Aku memutar bola mata, bosan. Coba kuhitung, entah sudah berapa kali bunda mengatakan itu hari ini, memangnya dia nggak bosan?

"Dapet dari mana tuh 336 purnama? Bunda sok tau," kataku mencebik.

"Ih... Bunda ngitung tau," kata bunda sambil duduk di atas kasur di sampingku yang sedang sibuk membuka aplikasi belanja online.

"Besok kan hari ulang tahun kamu yang ke-28 sekaligus hari lamaran kamu, tuh. Angka itu Bunda hitung dari bulan kamu lahir 28 tahun yang lalu. Coba hitung 28 kali 12, hasilnya 336, kan purnama terjadi setiap sebulan sekali. Bunda pinter, kan..." ucapnya dengan nada senang.

Sekali lagi mataku memutar ke atas, malas.

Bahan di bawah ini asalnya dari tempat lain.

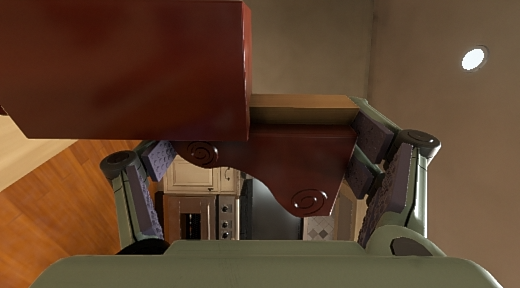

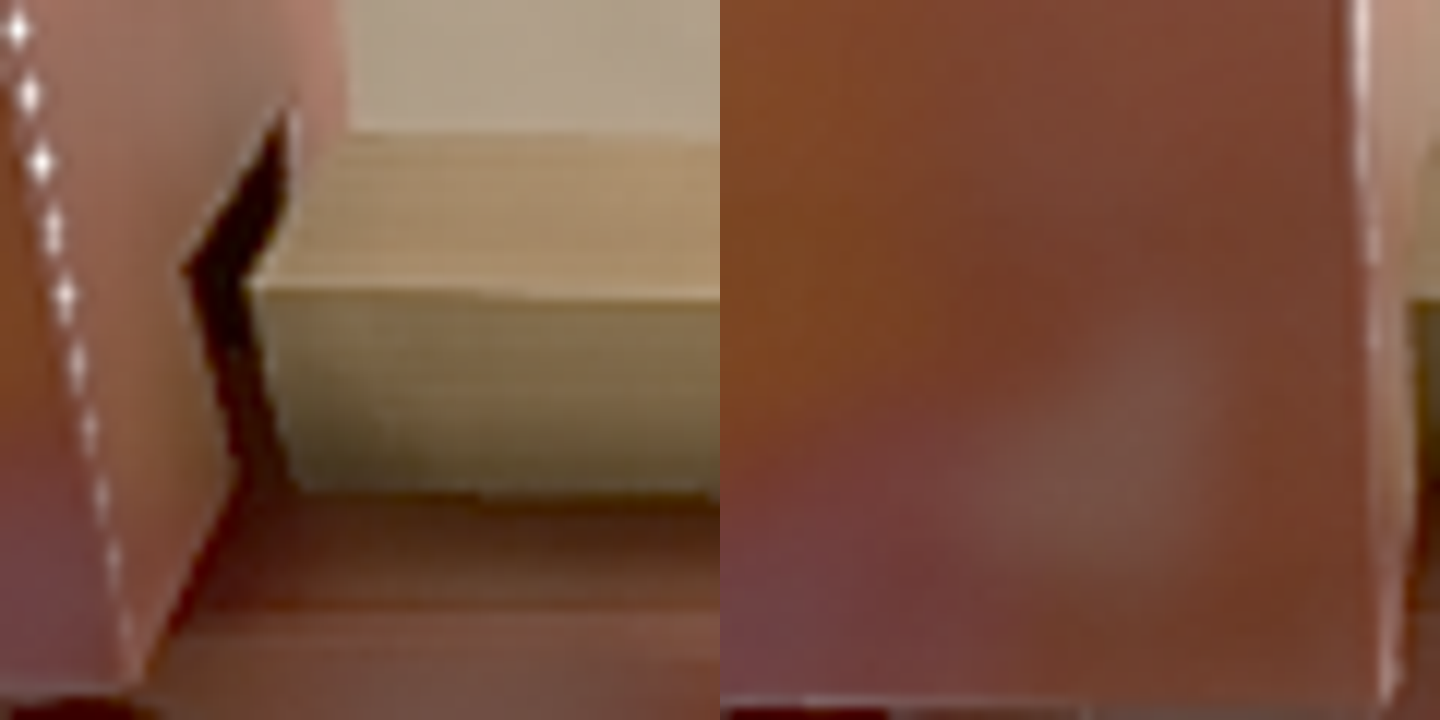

"Kin, kamu deg-degan, nggak? Besok kan kamu dilamar di depan keluarga besar, tuh. Kamu pasti deg-degan, iya kan, hayo ngaku aja..." goda bunda sambil mencolek-colek pinggangku, membuatku geli.

"Apaan sih, Bunda. Geli tau," ucapku sambil bangun dari tidur tengkurap dan duduk menghadapnya.

"Deg-degan dari mana, biasa aja, tuh. Lagian ya, Bun, aku sama Freddy udah pacaran hampir tiga tahun, kami juga udah bukan ABG lagi. Udah nggak ada deg-degan deg-degan lagi."

Bunda mengernyitkan dahi mendengar kata-kataku.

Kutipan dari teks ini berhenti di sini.